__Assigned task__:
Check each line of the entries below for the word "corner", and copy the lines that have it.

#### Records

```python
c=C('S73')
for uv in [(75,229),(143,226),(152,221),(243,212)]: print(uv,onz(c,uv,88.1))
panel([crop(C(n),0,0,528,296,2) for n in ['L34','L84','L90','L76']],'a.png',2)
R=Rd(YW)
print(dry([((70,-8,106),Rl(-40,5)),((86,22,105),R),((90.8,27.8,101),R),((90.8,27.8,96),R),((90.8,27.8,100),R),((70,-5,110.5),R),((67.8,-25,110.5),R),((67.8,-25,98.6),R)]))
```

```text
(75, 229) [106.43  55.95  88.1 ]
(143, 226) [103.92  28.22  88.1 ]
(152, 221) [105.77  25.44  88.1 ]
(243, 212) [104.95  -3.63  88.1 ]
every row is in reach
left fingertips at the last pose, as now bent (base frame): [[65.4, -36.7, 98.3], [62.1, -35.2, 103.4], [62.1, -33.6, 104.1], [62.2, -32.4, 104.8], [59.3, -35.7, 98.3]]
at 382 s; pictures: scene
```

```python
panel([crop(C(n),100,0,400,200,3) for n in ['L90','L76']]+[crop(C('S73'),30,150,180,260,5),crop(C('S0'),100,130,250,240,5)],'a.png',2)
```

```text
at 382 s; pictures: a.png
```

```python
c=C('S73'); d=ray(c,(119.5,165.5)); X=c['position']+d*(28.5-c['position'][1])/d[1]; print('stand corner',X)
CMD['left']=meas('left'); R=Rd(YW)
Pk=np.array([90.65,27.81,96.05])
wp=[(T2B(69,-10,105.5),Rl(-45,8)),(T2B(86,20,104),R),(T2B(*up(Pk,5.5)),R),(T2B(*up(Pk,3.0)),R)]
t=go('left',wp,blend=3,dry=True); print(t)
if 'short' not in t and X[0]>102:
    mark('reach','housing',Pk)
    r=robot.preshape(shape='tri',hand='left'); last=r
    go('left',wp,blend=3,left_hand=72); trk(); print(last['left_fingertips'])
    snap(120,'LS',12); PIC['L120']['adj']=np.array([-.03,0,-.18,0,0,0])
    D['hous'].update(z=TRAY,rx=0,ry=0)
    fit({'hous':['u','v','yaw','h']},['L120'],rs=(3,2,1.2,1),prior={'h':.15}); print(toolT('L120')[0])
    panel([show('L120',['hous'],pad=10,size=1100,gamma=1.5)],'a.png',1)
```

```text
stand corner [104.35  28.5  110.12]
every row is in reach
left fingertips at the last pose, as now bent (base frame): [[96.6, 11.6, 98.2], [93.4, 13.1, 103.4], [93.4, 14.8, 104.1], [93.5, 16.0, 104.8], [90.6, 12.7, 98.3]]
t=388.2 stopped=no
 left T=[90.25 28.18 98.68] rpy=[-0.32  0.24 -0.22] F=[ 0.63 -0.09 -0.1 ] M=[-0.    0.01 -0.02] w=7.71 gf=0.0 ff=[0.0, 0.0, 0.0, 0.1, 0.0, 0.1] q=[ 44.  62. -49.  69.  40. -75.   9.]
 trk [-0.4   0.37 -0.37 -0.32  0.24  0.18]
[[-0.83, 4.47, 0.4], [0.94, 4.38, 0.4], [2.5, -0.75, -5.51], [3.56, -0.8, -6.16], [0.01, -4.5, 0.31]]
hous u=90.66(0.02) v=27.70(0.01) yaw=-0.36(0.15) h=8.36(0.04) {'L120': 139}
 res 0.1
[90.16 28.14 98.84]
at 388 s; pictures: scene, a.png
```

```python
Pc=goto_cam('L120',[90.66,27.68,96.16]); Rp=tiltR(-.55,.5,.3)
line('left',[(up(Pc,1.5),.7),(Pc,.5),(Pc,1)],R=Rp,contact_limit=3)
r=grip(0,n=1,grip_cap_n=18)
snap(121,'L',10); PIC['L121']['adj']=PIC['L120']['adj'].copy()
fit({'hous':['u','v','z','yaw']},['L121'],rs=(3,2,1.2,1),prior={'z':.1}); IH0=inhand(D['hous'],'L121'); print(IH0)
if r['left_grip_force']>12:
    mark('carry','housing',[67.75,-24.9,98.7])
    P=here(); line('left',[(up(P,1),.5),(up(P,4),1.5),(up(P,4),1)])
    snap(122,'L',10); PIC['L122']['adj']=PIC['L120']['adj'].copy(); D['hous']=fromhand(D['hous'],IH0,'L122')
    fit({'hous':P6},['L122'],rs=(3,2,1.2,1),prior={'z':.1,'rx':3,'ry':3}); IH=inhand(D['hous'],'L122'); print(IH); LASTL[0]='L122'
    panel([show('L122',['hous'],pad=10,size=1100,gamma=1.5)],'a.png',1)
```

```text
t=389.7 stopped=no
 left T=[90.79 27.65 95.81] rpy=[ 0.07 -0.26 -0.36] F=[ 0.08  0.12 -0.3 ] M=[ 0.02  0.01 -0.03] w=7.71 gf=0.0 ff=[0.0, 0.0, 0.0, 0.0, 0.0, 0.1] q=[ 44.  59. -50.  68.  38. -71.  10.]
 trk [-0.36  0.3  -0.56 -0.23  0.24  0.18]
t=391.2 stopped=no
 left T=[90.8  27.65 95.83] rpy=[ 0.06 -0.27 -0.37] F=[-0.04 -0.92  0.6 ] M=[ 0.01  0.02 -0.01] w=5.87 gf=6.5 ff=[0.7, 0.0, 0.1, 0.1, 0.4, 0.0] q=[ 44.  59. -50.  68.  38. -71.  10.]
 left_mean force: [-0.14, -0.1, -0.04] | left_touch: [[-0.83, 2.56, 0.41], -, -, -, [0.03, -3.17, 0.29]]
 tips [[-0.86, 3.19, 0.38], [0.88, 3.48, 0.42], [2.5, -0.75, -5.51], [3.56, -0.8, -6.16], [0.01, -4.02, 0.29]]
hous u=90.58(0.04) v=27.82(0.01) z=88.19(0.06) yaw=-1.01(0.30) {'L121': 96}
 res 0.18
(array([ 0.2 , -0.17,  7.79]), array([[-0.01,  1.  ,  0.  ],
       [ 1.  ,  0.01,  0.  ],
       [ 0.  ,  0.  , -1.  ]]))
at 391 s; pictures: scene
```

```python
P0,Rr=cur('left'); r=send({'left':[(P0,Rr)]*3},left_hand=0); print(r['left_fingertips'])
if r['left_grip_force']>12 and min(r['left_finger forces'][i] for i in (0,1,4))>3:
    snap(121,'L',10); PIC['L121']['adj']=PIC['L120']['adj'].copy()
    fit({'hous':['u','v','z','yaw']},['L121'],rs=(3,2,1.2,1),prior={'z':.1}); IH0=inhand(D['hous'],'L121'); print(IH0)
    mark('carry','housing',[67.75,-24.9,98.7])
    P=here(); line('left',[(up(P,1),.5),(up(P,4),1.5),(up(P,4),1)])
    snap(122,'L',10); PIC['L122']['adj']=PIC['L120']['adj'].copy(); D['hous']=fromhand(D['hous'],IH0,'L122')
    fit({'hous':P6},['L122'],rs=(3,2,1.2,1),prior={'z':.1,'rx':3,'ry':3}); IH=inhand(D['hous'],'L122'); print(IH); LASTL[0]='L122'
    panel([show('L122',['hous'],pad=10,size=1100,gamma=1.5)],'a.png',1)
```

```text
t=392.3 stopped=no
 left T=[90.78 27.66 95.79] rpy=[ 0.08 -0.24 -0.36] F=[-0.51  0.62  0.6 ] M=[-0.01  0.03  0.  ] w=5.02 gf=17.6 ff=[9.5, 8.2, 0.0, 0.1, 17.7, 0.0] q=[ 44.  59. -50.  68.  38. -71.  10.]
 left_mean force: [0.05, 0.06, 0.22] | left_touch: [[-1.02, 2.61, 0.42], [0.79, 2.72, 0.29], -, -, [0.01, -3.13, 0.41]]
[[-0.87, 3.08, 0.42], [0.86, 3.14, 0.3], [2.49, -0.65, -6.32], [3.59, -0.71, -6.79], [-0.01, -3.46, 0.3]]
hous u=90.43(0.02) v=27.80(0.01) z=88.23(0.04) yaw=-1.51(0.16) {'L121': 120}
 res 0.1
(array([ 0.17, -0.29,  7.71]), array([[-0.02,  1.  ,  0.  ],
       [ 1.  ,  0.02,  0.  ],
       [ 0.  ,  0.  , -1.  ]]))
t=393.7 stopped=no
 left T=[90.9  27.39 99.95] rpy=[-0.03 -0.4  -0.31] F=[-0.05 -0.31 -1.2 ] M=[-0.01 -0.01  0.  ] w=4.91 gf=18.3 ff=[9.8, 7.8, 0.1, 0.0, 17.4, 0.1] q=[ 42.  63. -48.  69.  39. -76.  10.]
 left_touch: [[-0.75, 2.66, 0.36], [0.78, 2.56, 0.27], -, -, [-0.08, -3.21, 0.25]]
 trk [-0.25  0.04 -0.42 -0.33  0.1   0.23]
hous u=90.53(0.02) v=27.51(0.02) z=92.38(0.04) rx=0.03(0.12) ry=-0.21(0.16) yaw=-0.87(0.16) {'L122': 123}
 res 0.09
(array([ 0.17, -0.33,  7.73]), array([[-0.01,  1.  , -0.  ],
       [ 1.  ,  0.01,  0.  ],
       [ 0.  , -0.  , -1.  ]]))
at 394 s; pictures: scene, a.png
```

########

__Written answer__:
c=C('S73'); d=ray(c,(119.5,165.5)); X=c['position']+d*(28.5-c['position'][1])/d[1]; print('stand corner',X)
stand corner [104.35  28.5  110.12]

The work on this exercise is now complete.